Bull blieb am Rande der Schlucht stehen und redete wieder auf Marian ein, doch lieber mit ihnen ins Lager zu gehen. Dabei schaute er sich immer wieder nervös um und spähte die Felswand hinunter. Marian beobachtete dies zunehmend irritiert und trat nun selbst näher an den Abgrund, um den Grund für sein seltsames Verhalten herauszubekommen. Sein Einwurf, nicht nach unten zu sehen, bewirkte jedoch genau das Gegenteil.

Der Anblick, der sich ihr bot, war atemberaubend. Ein hoher Wasserfall stürzte donnernd von der anderen Seite der Schlucht in ein Becken tief unten. Eingefasst von den hohen Felswänden, erschienen der Wasserfall und das Becken wie ein Stück Natur, das noch völlig unberührt war von Menschenhand. Als sei die Zeit stehengeblieben da unten in der Tiefe.

Und dort im kalten dunklen Wasser badete ein Mann. Robin von Locksley.
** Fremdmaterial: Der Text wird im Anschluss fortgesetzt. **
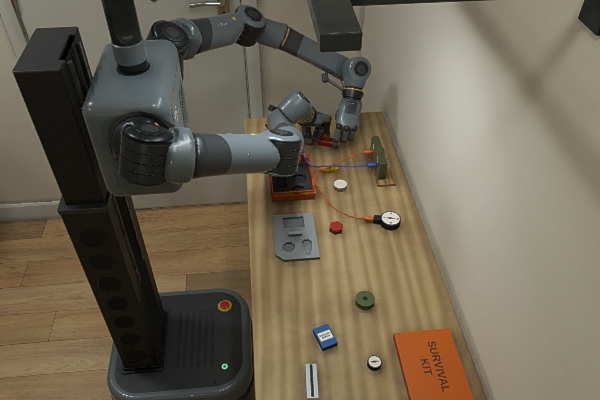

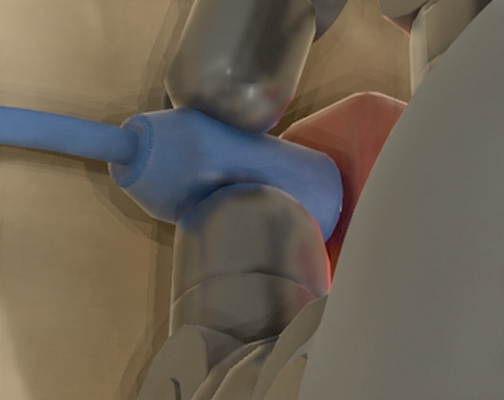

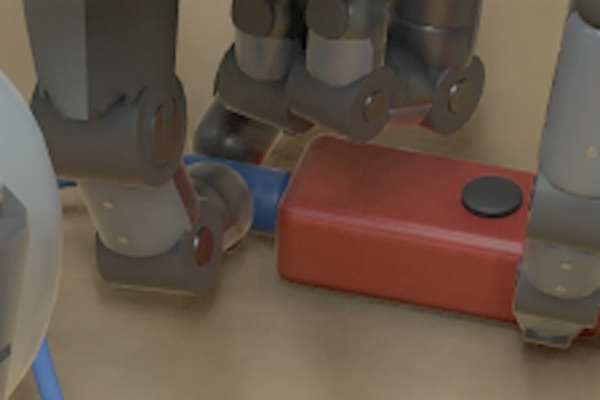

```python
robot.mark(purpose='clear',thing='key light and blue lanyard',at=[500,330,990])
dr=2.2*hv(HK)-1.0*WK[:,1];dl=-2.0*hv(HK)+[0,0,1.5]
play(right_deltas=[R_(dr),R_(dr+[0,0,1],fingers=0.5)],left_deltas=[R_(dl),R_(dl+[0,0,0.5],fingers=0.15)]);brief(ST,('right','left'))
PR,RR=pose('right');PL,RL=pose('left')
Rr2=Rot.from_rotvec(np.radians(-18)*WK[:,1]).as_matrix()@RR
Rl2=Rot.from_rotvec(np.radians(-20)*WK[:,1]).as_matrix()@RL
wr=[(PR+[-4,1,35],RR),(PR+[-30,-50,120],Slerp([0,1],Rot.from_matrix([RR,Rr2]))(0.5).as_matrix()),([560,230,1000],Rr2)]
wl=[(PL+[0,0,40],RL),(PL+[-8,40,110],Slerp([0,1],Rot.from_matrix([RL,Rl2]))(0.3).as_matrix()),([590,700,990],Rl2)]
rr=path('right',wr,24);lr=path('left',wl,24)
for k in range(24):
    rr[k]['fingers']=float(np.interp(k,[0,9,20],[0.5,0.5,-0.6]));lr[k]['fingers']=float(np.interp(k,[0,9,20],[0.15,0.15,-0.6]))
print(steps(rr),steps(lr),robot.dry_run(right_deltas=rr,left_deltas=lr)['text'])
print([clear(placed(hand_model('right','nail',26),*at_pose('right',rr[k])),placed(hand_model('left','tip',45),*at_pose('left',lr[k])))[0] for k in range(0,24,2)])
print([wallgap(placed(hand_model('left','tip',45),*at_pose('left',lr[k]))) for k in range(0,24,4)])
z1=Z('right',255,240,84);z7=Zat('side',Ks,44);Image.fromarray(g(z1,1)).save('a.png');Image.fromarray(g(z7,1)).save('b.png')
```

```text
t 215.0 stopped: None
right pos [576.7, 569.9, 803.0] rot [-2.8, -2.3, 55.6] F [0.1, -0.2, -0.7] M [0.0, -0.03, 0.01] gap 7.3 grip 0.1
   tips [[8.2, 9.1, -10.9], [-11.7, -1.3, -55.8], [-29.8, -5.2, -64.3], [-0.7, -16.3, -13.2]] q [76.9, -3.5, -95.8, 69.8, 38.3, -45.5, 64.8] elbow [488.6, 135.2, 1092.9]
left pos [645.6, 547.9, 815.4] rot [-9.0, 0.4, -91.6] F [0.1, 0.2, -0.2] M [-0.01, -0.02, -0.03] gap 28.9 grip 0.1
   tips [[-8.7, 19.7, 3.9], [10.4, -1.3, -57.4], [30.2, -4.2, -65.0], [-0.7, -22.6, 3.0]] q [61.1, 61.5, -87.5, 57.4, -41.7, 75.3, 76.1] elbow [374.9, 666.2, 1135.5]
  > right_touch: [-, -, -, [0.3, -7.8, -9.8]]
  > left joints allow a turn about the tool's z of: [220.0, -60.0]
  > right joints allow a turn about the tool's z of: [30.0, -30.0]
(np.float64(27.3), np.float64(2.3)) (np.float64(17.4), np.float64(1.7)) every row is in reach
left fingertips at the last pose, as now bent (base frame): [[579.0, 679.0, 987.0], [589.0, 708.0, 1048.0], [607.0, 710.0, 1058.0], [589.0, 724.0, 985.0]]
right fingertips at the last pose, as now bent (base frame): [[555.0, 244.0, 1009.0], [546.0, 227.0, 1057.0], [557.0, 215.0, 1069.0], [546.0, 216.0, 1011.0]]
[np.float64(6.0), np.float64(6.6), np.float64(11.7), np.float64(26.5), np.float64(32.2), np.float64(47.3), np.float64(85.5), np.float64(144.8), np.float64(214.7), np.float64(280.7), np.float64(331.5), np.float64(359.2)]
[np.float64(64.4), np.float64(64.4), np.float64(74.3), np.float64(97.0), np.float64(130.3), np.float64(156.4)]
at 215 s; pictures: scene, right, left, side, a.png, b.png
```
Nackt und nicht ahnend, dass er beobachtet wurde, bewegte er sich völlig unbefangen. Sie konnte den Blick einfach nicht abwenden, auch als Robin aus dem Wasser stieg und zu seinen Kleidern ging, die er auf einem Felsen hinter dem Wasserfall abgelegt hatte. Sarah, die ihrer Herrin neugierig gefolgt war, blickte verlegen zur Seite, doch Marians Augen hingen wie hypnotisiert an der Gestalt dort unten, die sich seelenruhig ankleidete, immer noch ohne eine Ahnung von den Augen, die ihn beobachteten. Selbst aus dieser Entfernung konnte Marian die Narben erkennen, von denen sein Rücken gezeichnet war. Auch auf der Brust sowie Armen und Beinen trug er Narben. Dass er solche Wunden überlebt hatte, erschien Marian wie ein Wunder. Zum ersten Mal begriff sie ein wenig von den schrecklichen Geschehnissen in seiner Vergangenheit, durch die aus dem verzogenen Knaben, den sie gekannt hatte, der Mann geworden war, der jetzt dort unten badete.

Bull grinste anzüglich, hielt sich aber ansonsten zurück. Erst als Robin wieder in einem halbwegs züchtigem Zustand war, räusperte sich Bull und schrie, bemüht, das Tosen des Wasserfalls zu übertönen, in die Schlucht hinab: „Robin! Hier ist Besuch!“ Sein Gebrüll ließ Marian zusammenzucken und riss sie aus ihrer Versunkenheit.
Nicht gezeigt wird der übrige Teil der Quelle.